Michael Kantor: So, tell me about Kohan and how, you know, we all think of this song, You’re a Grand Old Flag on Fourth of July. Back then.
Philip Furia: Yeah, right now, we look back on a song like, You’re a Grand Old Flag, as being very sweetly patriotic. But you have to remember, when it was written, Cohen was drawing on the idiom of ragtime, which is scandalous music. And initially, the song was called, You’re A Grand Old Rag, and people protested. And this is what ragtime was doing. It was tearing apart American culture. He was calling the flag a rag. Cohen, by imbibing ragtime, really created a whole character, a persona for himself that was very modern, very American, very New York. It was brash. It was pushy. It was aggressive. It was flip. It was cynical. It was funny. And he created this character as his own persona on stage, but it really became kind of the emblem of Broadway itself.
Michael Kantor: Coen coming as he did sort of before talkies were around, there’s really no great record of him.

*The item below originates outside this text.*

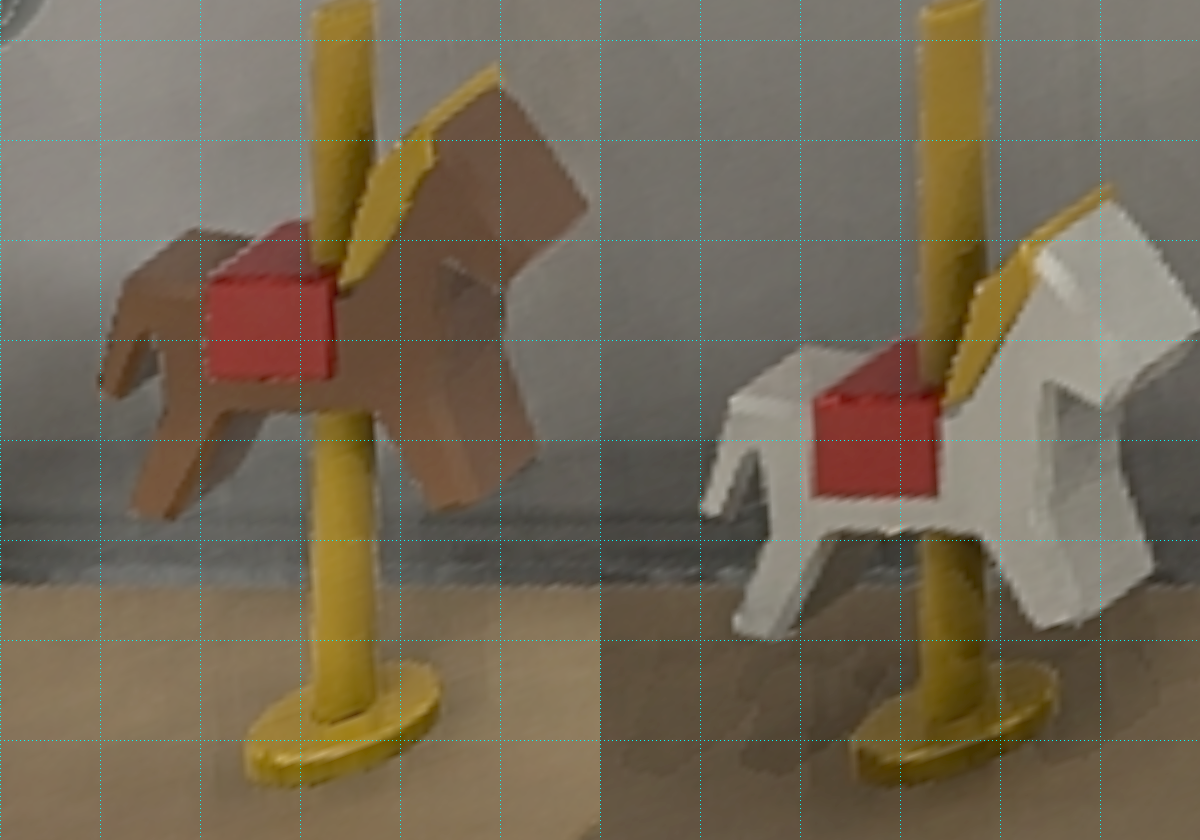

Philip Furia: There’s no great record of Cohen in performance, but he created a character, this wonderfully American, New York, energetic character that was in turn copied by James Cagney, who for all of his gangster films had started out as a dancer, and he was a performer, a vaudevillian like Cohen. And in the great movie, the only really good movie about a songwriter. Is Yankee Doodle Dandy, Irving Berlin said that. That’s one great movie about a songwriter was the one about George M. Cohen. And Cagney managed to capture this stage persona that Cohen created, the aggressive, the energetic, the flippant, the sarcastic New Yorker, George M Cohen.

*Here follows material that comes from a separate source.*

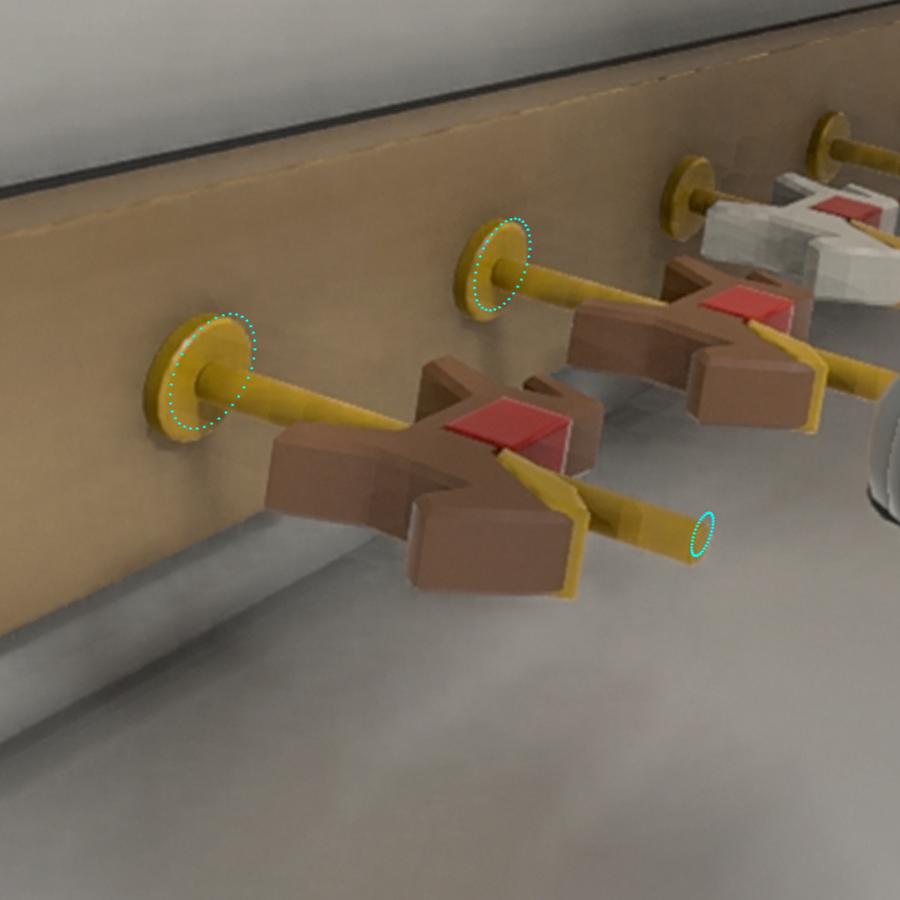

Michael Kantor: That’s fine.
Philip Furia: Can you work? You want me to do that again?
Michael Kantor: Yeah, just the last part.
Philip Furia: Cagney managed to capture this American character, this New Yorker, this flippant, energetic, sarcastic, cynical George M. Cohen. Al Jolson embodied Broadway in the early 20th century. He took his energy from ragtime. Again, this scandalous music. The first song he sang on Broadway was a song called Paris is a paradise for coons, which was. A racial term for blacks, and the song was written by none other than Jerome Kern. You don’t think of Jerome Kern as this elegant Broadway composer. The first song he did for Jolson was Paris is a Paradise for Coons. Jolton exuded this kind of energy that made him relate to the audience. In fact, he was the first performer who had a runway built. Out in the audience, like a thrust stage, so he could get out there and really be in contact with the audience. And he would do things like, when he sang a great song from 1913, you made me love you. He would really get into the American vernacular, he’d drop on his knees and say, give me, give me what I cry for, you know you got the kind of kisses that I’d die for. This is this exuberant performer whose heart would go out to the audience. So that more than any other performer from that time, I think he was absolutely beloved by people.

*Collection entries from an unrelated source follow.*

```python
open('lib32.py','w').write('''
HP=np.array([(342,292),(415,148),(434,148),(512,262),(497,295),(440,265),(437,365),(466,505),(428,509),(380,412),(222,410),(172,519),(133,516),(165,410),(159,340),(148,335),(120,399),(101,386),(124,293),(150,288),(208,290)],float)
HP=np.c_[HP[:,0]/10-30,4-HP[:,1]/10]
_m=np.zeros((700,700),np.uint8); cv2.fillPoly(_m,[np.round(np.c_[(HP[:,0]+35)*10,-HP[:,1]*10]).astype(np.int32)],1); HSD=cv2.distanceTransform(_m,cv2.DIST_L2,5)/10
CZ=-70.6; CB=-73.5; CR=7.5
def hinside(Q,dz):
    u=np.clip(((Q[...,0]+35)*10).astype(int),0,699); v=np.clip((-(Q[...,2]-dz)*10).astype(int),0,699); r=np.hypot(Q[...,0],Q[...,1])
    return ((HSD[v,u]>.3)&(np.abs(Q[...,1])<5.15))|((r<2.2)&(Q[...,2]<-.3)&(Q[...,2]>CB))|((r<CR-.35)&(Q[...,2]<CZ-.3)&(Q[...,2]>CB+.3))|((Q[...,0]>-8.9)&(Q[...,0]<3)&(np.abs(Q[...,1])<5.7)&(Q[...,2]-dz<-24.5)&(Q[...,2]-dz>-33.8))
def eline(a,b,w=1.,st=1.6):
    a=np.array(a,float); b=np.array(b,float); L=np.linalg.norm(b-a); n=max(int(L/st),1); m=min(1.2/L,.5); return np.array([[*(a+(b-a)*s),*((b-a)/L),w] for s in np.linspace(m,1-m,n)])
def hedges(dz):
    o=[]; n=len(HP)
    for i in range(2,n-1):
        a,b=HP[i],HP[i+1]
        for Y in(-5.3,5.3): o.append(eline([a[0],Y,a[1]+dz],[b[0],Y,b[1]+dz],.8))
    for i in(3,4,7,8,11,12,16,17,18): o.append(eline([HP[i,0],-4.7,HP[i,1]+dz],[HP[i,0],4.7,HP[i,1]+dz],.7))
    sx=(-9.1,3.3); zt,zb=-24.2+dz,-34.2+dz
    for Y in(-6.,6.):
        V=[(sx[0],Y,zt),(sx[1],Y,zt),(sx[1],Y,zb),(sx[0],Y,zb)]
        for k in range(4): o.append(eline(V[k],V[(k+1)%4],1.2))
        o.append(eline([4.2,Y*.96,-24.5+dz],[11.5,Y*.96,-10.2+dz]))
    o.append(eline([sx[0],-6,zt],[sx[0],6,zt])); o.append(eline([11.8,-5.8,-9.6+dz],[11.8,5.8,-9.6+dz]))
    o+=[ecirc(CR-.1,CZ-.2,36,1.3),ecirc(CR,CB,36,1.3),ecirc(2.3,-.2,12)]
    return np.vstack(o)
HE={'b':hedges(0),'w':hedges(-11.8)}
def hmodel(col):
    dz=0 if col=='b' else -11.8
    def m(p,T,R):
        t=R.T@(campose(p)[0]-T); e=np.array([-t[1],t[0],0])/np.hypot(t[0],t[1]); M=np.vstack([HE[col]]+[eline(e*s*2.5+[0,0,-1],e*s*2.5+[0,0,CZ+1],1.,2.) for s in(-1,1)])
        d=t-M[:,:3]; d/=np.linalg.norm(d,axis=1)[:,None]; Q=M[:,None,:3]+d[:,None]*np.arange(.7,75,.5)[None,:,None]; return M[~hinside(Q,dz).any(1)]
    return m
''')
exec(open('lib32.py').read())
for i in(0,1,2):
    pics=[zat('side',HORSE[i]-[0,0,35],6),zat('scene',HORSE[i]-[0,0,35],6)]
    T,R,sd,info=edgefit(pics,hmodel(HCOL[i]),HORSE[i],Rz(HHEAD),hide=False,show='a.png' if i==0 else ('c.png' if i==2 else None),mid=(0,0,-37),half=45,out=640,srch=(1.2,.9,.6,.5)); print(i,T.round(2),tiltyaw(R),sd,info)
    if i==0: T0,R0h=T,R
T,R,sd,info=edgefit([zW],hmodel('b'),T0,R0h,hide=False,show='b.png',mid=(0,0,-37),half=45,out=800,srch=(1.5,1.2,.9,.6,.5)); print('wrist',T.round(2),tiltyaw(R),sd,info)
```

Michael Kantor: So when we think of Shobo, we think of this sprawling epic tale from the novel that Oscar Hammerstein got pulled in. But we don’t think about it.
Philip Furia: When you think about Showboat, you think of this wonderful epic musical, the first really musical drama that came out of Broadway. It’s not a comedy. It’s a very serious story, even tragic story. We think of the great music, but we don’t remember what a great book it was that was written by Oscar Hammerstein, who adapted Edna Ferber’s novel, and the great lyrics, which is always what is forgotten, I think, about Broadway musicals. In fact, there’s this wonderful story that Mrs. Oscar Hammerstein was at a party. And there was a piano player. And the piano player played Old Man River. And she heard somebody say, oh, Old Man River, what a great Kern song. And she’d had enough. She went over to the guy and said, excuse me, but Jerome Kern did not write Old Man river. The guy said, well, of course he did. It’s from Showboat. She said, no. What Mr. Kern wrote was, dumb, dumb. My husband wrote, oh, man. In the 1920s, a new generation comes into the Broadway musical. These are not immigrants. These are the children of immigrants, young kids like Ira Gershwin and Larry Hart, who have grown up with the English language, a language that their parents couldn’t speak very well. And they really had an appreciation for it. And they’ve grown up in New York and have gotten a sense of a vernacular, colloquial idiom. But they’ve also gone to school. They’ve gone to Columbia. They’ve read poetry. They’ve red light verse by people like Dorothy Parker and Robert Benchley in the New Yorker so they have a sophistication to them and urbanity a real citified sense of wit and Slang and they begin writing songs like Manhattan We’ll have Manhattan, the Bronx and Staten, Island 2, very clever rhymes, or very slangy lyrics like, fascinating rhythm, you got me all aglow, fascinating rhythm I’m all a quiver. You got me shaking like a fliver. There was an old rattling car in the 1920s. So they inject this kind of sophisticated vernacular wit into the music because it’s the second generation of the immigrants in New York.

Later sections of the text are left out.